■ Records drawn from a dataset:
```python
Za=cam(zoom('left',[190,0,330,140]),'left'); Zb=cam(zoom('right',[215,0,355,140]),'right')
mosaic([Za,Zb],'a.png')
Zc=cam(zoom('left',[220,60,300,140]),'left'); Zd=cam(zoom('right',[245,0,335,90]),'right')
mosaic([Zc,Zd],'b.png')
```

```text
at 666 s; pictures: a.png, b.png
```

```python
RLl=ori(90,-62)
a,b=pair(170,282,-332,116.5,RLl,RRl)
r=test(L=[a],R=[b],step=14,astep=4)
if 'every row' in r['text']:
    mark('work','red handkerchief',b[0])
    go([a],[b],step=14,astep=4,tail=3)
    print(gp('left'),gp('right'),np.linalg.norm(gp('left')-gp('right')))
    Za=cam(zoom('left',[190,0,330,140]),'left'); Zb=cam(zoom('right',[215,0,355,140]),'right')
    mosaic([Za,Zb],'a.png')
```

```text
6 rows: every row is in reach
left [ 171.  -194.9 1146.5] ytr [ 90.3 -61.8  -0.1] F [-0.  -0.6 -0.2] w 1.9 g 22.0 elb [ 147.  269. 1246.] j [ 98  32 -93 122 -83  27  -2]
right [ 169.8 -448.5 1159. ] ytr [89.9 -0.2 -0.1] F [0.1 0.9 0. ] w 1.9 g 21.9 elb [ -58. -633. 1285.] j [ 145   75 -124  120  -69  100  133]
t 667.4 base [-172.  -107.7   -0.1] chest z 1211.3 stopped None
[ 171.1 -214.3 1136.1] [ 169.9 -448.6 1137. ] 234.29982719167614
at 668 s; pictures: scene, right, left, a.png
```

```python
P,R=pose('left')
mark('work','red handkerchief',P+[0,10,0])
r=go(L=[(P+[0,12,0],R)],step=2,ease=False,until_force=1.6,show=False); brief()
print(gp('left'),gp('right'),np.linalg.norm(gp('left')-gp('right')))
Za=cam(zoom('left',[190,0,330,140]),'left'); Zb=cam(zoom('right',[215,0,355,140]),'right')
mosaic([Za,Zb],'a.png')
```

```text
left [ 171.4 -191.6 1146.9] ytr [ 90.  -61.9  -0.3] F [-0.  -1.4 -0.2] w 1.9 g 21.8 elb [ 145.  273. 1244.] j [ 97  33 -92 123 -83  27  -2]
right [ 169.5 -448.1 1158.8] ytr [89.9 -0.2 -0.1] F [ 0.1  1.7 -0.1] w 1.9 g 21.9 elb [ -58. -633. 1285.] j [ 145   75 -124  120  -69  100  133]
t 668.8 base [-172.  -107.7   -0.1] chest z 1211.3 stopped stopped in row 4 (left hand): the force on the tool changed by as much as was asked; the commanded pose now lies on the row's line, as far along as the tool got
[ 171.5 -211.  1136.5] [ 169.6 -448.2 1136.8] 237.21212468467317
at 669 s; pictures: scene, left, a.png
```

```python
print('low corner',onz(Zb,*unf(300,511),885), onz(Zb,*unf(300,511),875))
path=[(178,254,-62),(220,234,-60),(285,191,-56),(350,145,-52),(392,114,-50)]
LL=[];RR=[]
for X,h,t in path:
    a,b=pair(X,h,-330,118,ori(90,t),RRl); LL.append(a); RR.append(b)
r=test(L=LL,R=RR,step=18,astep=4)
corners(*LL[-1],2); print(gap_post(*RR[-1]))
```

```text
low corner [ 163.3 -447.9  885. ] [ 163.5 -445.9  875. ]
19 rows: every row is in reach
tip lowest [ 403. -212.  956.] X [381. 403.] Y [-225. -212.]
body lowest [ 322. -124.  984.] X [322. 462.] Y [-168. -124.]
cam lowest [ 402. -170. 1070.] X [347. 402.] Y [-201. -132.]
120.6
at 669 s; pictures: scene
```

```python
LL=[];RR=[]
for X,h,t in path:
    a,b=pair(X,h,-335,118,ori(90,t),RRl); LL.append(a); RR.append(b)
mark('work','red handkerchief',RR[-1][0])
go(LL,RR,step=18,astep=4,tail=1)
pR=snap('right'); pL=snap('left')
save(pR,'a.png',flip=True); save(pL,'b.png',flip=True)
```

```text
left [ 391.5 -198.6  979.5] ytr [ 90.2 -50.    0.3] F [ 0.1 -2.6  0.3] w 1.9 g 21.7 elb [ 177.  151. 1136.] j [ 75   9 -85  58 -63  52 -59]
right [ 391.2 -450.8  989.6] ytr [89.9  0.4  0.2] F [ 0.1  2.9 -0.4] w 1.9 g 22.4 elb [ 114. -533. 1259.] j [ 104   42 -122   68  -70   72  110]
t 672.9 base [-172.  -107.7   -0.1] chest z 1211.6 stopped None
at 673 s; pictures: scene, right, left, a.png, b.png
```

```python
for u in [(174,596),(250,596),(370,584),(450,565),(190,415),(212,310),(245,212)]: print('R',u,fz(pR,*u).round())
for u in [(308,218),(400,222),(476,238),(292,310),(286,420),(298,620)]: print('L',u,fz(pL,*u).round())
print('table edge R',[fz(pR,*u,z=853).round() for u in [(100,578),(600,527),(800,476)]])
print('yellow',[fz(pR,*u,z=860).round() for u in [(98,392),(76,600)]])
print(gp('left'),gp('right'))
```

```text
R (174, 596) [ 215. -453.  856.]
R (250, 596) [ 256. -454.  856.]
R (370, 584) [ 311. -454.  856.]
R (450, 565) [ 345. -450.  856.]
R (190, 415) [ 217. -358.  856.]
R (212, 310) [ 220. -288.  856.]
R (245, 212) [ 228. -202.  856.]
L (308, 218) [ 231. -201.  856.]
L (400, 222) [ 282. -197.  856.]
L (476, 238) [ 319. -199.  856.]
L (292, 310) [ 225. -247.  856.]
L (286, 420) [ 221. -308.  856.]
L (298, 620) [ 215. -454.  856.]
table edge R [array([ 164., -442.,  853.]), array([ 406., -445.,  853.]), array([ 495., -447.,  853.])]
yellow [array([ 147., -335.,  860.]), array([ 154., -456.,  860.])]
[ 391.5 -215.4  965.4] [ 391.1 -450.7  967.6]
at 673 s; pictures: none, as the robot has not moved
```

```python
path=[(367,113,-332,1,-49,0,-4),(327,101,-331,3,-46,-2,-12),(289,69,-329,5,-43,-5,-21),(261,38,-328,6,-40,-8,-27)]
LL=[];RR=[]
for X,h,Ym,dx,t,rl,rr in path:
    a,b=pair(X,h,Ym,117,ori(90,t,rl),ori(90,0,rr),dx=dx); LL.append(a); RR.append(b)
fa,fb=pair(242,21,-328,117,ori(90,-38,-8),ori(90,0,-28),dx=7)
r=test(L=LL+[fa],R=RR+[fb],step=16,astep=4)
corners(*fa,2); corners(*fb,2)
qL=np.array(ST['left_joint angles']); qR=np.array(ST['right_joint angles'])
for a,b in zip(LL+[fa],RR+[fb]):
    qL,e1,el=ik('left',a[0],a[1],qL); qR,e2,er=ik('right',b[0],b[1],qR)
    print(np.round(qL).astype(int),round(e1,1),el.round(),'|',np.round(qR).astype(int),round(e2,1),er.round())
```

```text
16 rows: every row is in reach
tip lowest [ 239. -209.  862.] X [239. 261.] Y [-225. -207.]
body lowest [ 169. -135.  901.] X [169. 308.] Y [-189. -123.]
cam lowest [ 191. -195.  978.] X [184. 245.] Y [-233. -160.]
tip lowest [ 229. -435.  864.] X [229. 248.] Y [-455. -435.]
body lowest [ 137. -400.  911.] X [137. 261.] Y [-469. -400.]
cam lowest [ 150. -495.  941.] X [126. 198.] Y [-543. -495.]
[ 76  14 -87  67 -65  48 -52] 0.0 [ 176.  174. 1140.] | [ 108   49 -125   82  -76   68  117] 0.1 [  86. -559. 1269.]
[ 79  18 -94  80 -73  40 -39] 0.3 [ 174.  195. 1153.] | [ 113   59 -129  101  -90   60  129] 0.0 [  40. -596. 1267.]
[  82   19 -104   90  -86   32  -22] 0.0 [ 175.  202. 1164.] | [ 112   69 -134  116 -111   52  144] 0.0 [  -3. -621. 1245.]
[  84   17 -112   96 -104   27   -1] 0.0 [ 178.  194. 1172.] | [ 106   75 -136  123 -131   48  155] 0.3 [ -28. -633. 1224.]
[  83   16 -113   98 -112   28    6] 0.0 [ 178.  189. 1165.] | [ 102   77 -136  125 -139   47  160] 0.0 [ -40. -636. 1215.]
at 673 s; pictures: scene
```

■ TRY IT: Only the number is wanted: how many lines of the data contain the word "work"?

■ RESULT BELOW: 3